Trellis Source Coding Methods for Low Rates and Short Blocks

Sammanfattning: Trellis quantization is a finite state machine based method for data compression. It is mainly applied to quantizing noise-like sources. In this thesis new trellis codes suitable for low rate quantization are derived. Rate-distortion theory predicts source coding performance, but unfortunately provides only limited insight in how to construct good codes. In general, good trellis source codes combine a good trellis structure with suitable reproducer values. Further, to obtain excellent performance good codes must be combined with suitable trellis search algorithms. All these code design topics are addressed in the thesis. The new contributions can be divided into four main parts. The first considers the pure form trellis coding problem, i.e., trellis code constructions consisting of a single trellis populated by reproducer letters. These codes do not require further processing such as entropy coding. Entropy-constrained trellis codes are treated separately. We compare a method based on simple scaling of the set of reproducer values to constructions with individually optimized reproducer levels. Results show that the proposed methods are competitive with the best in the literature. Many real-life systems for data transmission are based on short information blocks and it is shown that the Viterbi search algorithm is not suitable for such short source sequences. Instead we propose a method based on the tailbiting BCJR algorithm and derive it from rate-distortion theoretic arguments. The thesis provides one of the first major studies of the tailbiting BCJR algorithm for source coding.
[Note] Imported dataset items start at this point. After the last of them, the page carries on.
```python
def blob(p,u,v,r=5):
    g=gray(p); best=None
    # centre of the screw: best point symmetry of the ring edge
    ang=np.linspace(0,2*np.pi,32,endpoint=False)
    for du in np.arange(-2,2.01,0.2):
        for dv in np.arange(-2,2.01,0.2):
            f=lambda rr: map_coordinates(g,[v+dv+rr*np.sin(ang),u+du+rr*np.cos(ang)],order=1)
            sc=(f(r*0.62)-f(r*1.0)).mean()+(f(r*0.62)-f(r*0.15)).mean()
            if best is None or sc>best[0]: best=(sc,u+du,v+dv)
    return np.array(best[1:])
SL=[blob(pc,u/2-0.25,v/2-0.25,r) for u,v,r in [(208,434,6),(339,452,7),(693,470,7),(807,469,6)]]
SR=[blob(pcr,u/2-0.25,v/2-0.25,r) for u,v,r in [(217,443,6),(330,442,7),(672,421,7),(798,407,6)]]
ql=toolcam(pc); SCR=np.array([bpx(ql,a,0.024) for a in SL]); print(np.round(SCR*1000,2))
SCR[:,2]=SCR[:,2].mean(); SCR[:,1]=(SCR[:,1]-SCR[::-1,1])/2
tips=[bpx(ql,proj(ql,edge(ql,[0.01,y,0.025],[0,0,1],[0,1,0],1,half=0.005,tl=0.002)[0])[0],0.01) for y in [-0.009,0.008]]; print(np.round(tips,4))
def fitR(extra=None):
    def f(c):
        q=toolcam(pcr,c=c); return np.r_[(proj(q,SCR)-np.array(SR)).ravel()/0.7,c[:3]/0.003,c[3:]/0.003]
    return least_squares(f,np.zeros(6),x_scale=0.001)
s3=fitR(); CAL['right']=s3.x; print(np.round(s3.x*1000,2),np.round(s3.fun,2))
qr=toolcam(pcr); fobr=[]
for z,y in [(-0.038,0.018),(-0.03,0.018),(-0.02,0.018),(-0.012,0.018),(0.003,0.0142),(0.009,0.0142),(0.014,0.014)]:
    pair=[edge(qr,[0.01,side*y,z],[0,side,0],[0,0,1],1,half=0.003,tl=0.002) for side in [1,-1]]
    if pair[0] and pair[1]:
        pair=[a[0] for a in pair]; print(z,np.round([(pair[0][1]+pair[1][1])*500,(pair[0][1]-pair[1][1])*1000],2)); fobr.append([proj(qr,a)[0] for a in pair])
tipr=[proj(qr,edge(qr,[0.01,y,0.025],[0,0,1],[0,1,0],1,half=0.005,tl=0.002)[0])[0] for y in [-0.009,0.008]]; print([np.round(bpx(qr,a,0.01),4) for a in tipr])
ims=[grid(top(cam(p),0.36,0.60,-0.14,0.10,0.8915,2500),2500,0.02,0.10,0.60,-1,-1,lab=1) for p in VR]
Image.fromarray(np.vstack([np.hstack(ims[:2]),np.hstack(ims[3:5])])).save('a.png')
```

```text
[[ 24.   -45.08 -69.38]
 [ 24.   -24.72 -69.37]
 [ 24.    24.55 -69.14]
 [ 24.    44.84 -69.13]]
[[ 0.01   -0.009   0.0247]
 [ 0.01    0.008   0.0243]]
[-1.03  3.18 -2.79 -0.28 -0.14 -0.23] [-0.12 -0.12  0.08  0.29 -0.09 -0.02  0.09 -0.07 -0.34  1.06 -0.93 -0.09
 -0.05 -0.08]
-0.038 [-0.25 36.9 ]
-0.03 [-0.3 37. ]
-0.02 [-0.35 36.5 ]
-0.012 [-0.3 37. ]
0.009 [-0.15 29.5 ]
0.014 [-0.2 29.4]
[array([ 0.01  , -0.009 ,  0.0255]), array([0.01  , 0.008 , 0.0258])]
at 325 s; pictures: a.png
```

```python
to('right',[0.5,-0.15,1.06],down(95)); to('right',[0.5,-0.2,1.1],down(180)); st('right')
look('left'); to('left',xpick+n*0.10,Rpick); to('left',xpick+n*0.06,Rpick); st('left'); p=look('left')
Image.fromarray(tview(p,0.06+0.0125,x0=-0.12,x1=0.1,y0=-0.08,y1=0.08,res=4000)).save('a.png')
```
In the final part of the thesis the new trellis codes are applied to image coding. All trellises have in common a code design based on linear congruential (LC) recursions. These are the key elements in pseudo-random number generators. Here they are used to associate the trellis branches with reproducer values. LC trellis codes are easy to generate and analyze. In addition to competitive performance the new codes easily adapt to different sources, state sizes, and coding rates. We also point out two label correlation measurements that predict good trellis code performance.